Ngāti Ranginui is part of the Tauranga Moana iwi group, which also includes Ngāti Pūkenga and Ngāi Te Rangi. The three iwi all consider Mauao (Mount Maunganui) sacred and share many things in common. Collectively, the iwi are seeking compensation from the New Zealand Government for their losses from the New Zealand Wars but are yet to seek a settlement.

==History==

Ranginui is the founding ancestor of the iwi. In Tauranga traditions, Ranginui was the son of Tamatea-pokai-whenua from the Takitimu canoe. Ranginui was the brother of Kahungunu (the founding ancestor of Ngāti Kahungunu) and Whaene. His brothers eventually moved to other regions of the North Island, while he remained in Tauranga, settling along the Wairoa River. His descendants would eventually form the Ngāti Ranginui iwi.

In 1864, the Tauranga Moana iwi collectively fought against Crown troops stationed in Tauranga. A notable victory occurred at Gate Pā, but eventually thousands of hectares of land was confiscated. Ngāti Ranginui continues to seek redress with the New Zealand Government for their losses in the New Zealand Wars of the 1860s, together with the other Tauranga Moana iwi.

==Governance==

Ngāti Ranginui Iwi Society Inc is the Tūhono organisation of Ngāti Ranginui. It is an incorporated society, governed by one representative from each of ten marae. As of 2016, the chairperson Tawharangi Nuku, the chief executive is Stephanie O'Sullivan and the trust is based in Tauranga.

Ngā Hapū o Ngāti Ranginui Settlement Trust is a governance entity recognised by the New Zealand Government since the Treaty of Waitangi settlement between the iwi and the Crown on 21 June 2012. It is a common law trust, governed by eight trustees elected by member hapū plus an independent chair. As of 2016, the trust chairperson is Te Pio Kawe and the trust is based in Tauranga.

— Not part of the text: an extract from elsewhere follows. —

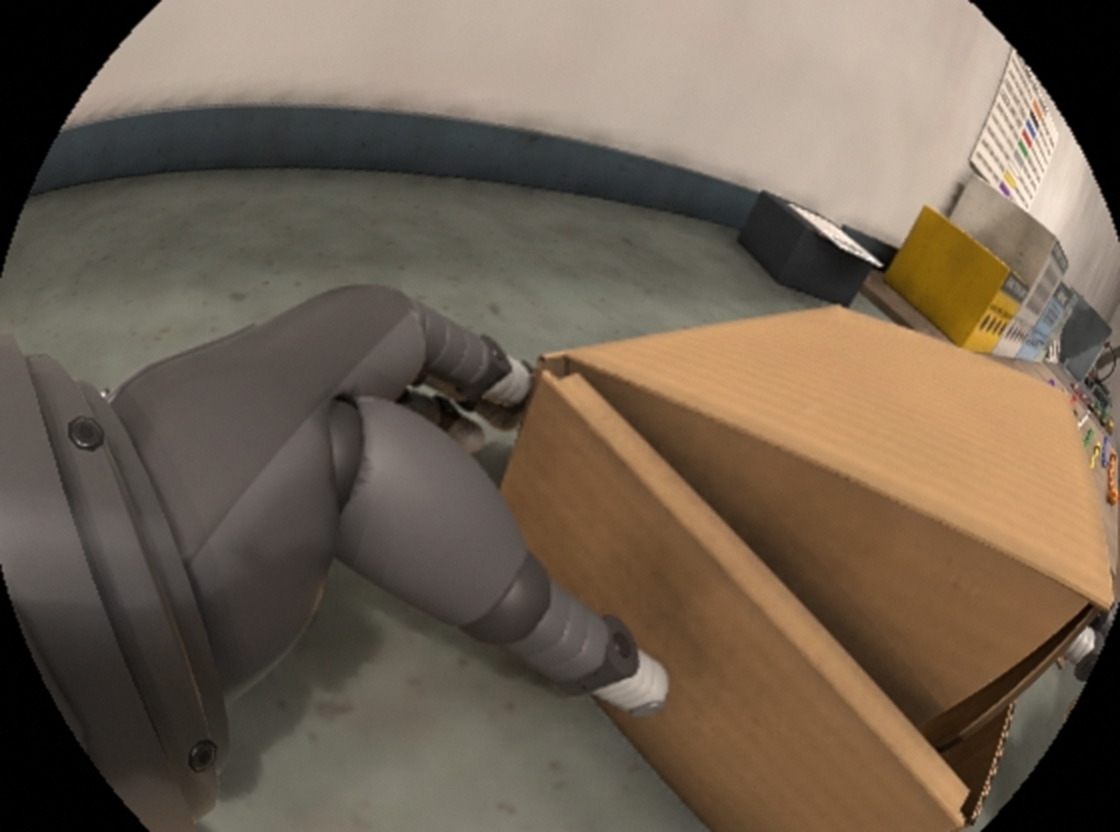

Ngāti Ranginui Fisheries Trust is the mandated iwi organisation of Ngāti Ranginui under the Māori Fisheries Act, an iwi aquaculture organisation under the Māori Commercial Aquaculture Claims Settlement Act and a Tūhono organisation. It is a charitable trust governed by seven trustees elected from the iwi whānui. As of 2016, the trust chairperson is Christopher Stokes and the trust is based in Tauranga.

The iwi has interests in the territory of Bay of Plenty Regional Council, Western Bay of Plenty District Council and Tauranga City Council.

==Media==

Moana Radio is the radio station of Ngāti Ranginui and the other Tauranga Moana iwi. It is available on and in Tauranga and across the Bay of Plenty. Moana previously operated youth-oriented urban contemporary Tahi FM between 2003 and late 2011.